是一张清瘦中年人的脸。
本该是仙风道骨的模样,此时脸上的高冷倒是绷不住了。
“符......符号......”
这位绝世大能惊动得破了音,嘴唇颤抖着接着下半句:
“符号看......看象限?”
听后,许天紧绷神情终是放松些许,苦笑道:
“老乡啊,老乡。

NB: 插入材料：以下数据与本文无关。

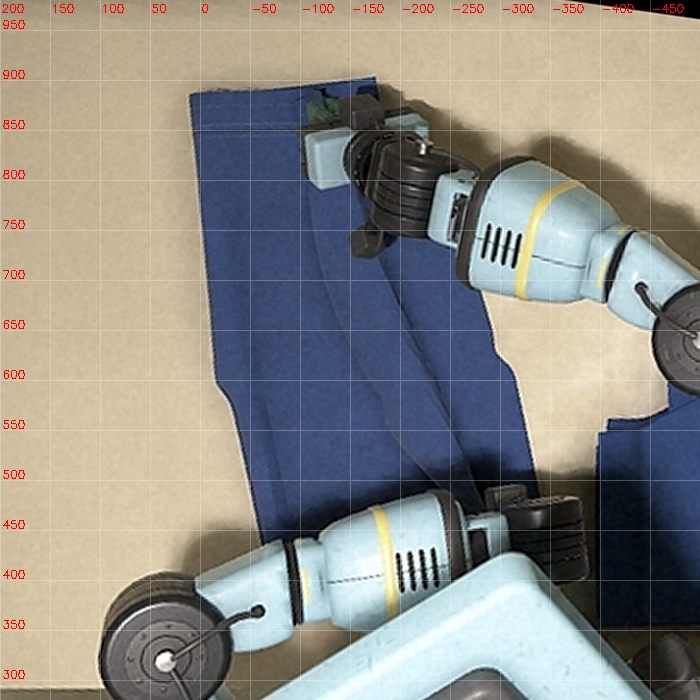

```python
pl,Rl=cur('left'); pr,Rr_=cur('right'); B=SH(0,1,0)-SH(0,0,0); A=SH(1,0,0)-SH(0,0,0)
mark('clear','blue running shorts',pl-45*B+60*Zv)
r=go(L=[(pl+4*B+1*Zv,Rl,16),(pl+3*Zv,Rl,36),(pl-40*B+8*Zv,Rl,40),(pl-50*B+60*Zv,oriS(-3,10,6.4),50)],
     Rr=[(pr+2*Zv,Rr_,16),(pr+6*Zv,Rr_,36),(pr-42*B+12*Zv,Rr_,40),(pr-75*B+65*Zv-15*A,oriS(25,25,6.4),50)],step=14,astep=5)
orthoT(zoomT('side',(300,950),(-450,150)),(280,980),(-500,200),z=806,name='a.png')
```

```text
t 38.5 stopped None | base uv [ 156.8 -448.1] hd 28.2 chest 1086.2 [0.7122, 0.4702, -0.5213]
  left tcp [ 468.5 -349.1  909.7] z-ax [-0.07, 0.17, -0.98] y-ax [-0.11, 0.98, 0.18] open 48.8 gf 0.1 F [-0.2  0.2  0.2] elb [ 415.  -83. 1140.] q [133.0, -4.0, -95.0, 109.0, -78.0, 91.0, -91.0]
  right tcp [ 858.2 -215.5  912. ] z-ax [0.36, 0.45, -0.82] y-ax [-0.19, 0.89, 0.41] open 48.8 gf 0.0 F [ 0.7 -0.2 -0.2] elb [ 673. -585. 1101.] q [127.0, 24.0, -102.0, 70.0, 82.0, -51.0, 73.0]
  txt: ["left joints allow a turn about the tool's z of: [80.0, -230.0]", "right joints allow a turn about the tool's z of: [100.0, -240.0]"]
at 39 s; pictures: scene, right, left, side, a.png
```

”
“卧槽!!”
一声字正腔圆的国粹,响彻整个空间。
虚影连高人的架子也不要了,从剑上蹦起来,几步冲到许天面前,抓住许天的肩膀用力摇晃。
“兄弟!你TM怎么才来啊!!”
“你知道这四万八千年我是怎么熬过来的吗?”
“没有网,没有手机,天天跟一群听不懂人话的傻B打交道!”
许天看向这个所谓的大能,一时语塞:
“老兄,啊不,前辈,您这......”
“前个屁的辈!”
“我当年就是个苦B理科生,加个班猝死穿到这破地方。”
“好不容易卷成大能,想着给后人留点东西。”
老乡抹一把泪,指向外面,破口大骂:
“我弄个村子,只是想告诉他们,修仙就是逆天而行,再难也要给老子卷起来。”
“就算天道不公,也要干翻天上那群王八蛋!”
“结果呢!”
捂着胸口,老乡一副快心梗要发作的架势:
“外面那群脑瘫后代,把我的话理解成‘登天太难了,咱们还是别修,顺应自然躺平吧’。”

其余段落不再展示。